[Tex/LaTex] What’s a better way to define individual link colours for a url in a macro

colorhyperreflinksmacrosurls

I've got a document where I'd like two colours of links – cyan for links in headers that since it's brighter, and navy blue for links in the main body which is more subtle/less distracting. I already tried using the xcolor package and changing the text colour with textcolor, like \textcolor{cyan}{\href{url.com}{link name}}, but it doesn't override whatever link or url colour I have defined in hypersetup.

So this is what I've done:

I've defined the colour navy:

\definecolor{navy}{HTML}{2F729C} 

And also imported the hyperref package and defined commands to set the global link/url colours to cyan / navy.

\usepackage{hyperref}                        
\hypersetup{colorlinks=true,linkcolor=navy,urlcolor=navy}                       
\newcommand{\navylinks}{\hypersetup{linkcolor=navy,urlcolor=navy}}              
\newcommand{\bluelinks}{\hypersetup{linkcolor=cyan,urlcolor=cyan}}  

Then I've defined another command specifically for the header links, where I turn on cyan links globally, include the header text and link, and then turn on navy links again:

\newcommand{\headerlink}[1]{\bluelinks\href{#2}{#1}\navylinks}

My issue with this is that I feel like there could be a better way to do it than to set the global link colour every time I use a link macro; is there a way to define the link colour just for one link, like one would do with \textcolor{...}, that would be able to override hypersetup?

Best Answer

Preliminary remarks:

  • I would not change the link color inside headers. I think, it is more confusing than improving the readability.
  • URLs inside chapter/section/... titles are a little debatable.
  • My interpretation of "headers" are section titles inside the text, where the title is printed in larger font size and bold. But links in head lines or the table of contents use the normal text link color.

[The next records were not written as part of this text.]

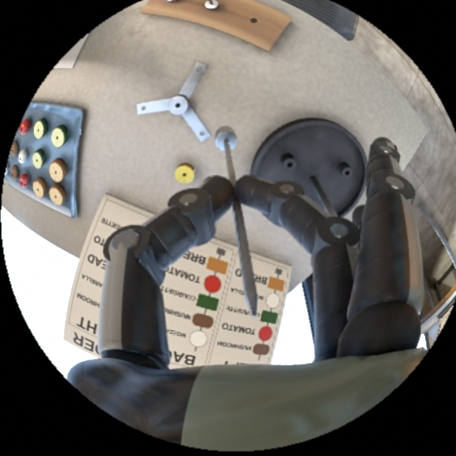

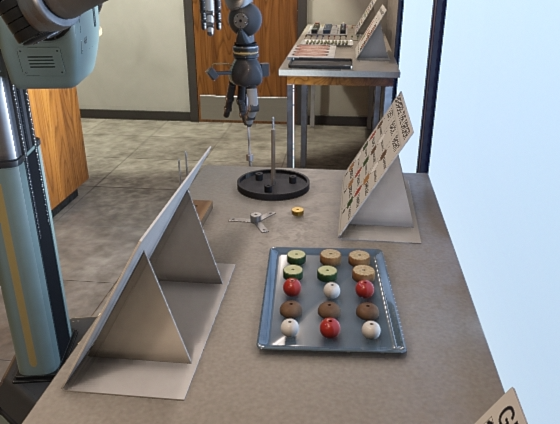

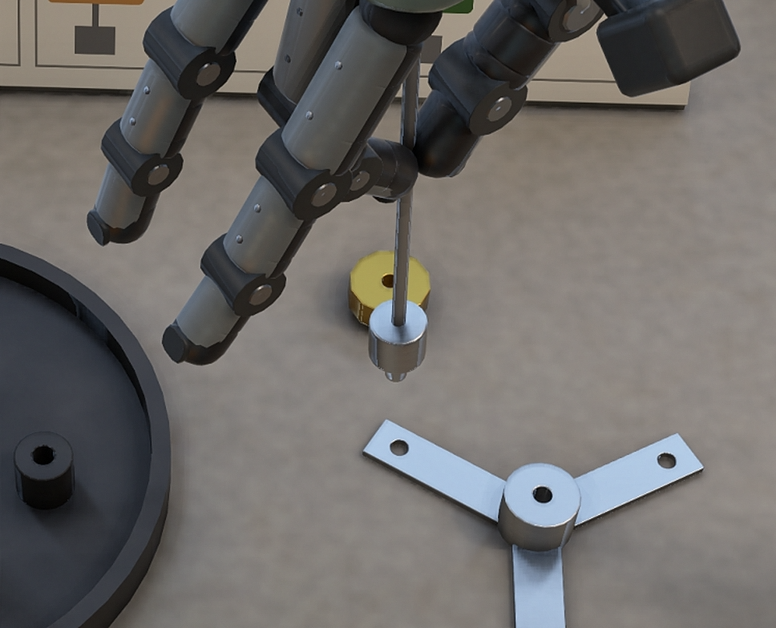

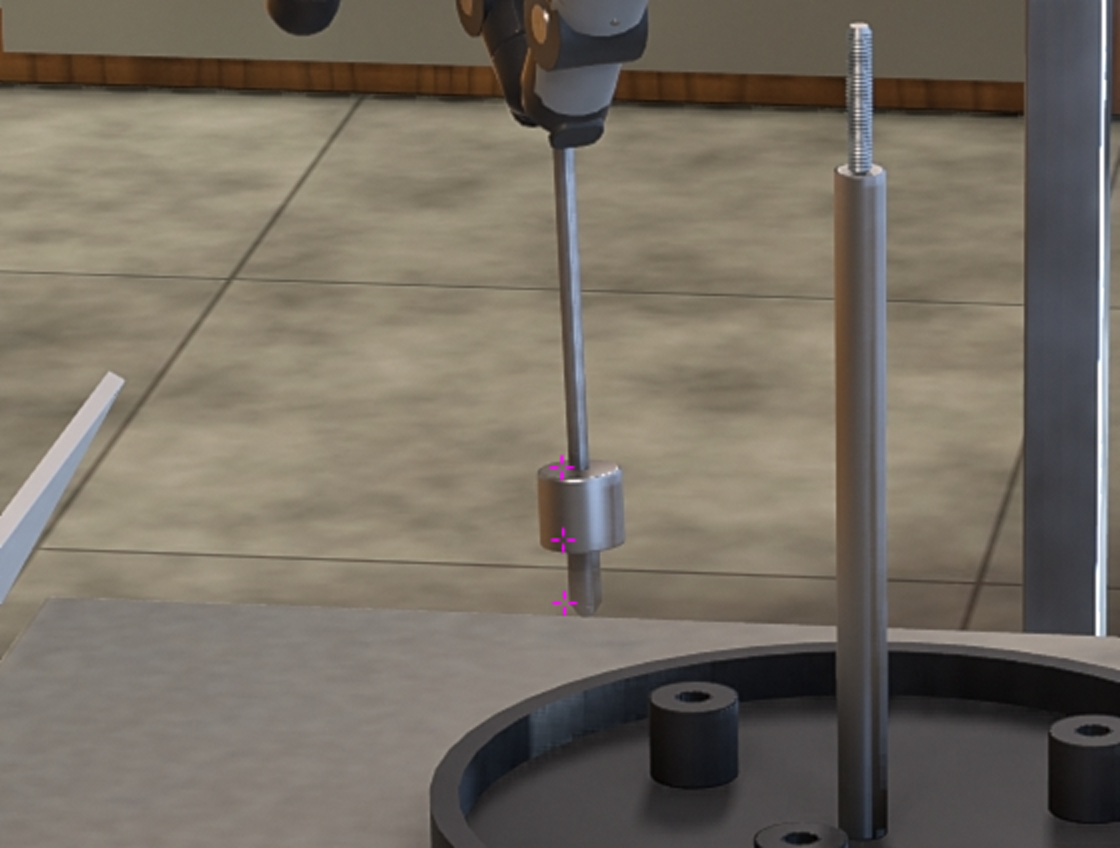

Instead of different commands, I would change the behavior at such places, where the links should display differently. In case of \section (and \subsection, ...) titles, a good place is \@sect, where the eighth argument contains the section title. The seventh argument is used for the table of contents and the head lines.

\documentclass{article}

\usepackage{xcolor}
\definecolor{navy}{HTML}{2F729C}
\colorlet{linkcolor}{navy}
\colorlet{headerlinkcolor}{cyan}

\usepackage[colorlinks]{hyperref}[2011/02/05]% option allcolors

\hypersetup{allcolors=linkcolor}

\makeatletter
\newcommand*{\org@sect}{}
\let\org@sect\@sect
\def\@sect#1#2#3#4#5#6[#7]#8{%
  \org@sect{#1}{#2}{#3}{#4}{#5}{#6}[{#7}]{%
    \hypersetup{allcolors=headerlinkcolor}%
    #8%
  }%
}
\makeatother

\pagestyle{headings}

\begin{document}
% Test document that tries to put all cases in one page
\section{First chapter with URL
  \href{http://tex.stackexchange.com/}{TeX.SE}}
Link inside text: \href{http://tex.stackexchange.com/}{TeX.SE}.
\tableofcontents
\end{document}

Result

Remarks:

  • There is a new option allcolors (and allbordercolors), that can be used as shortcut to set all color types (link, url, file, …) to the specified color (since hyperref 2011/02/05 v6.82a).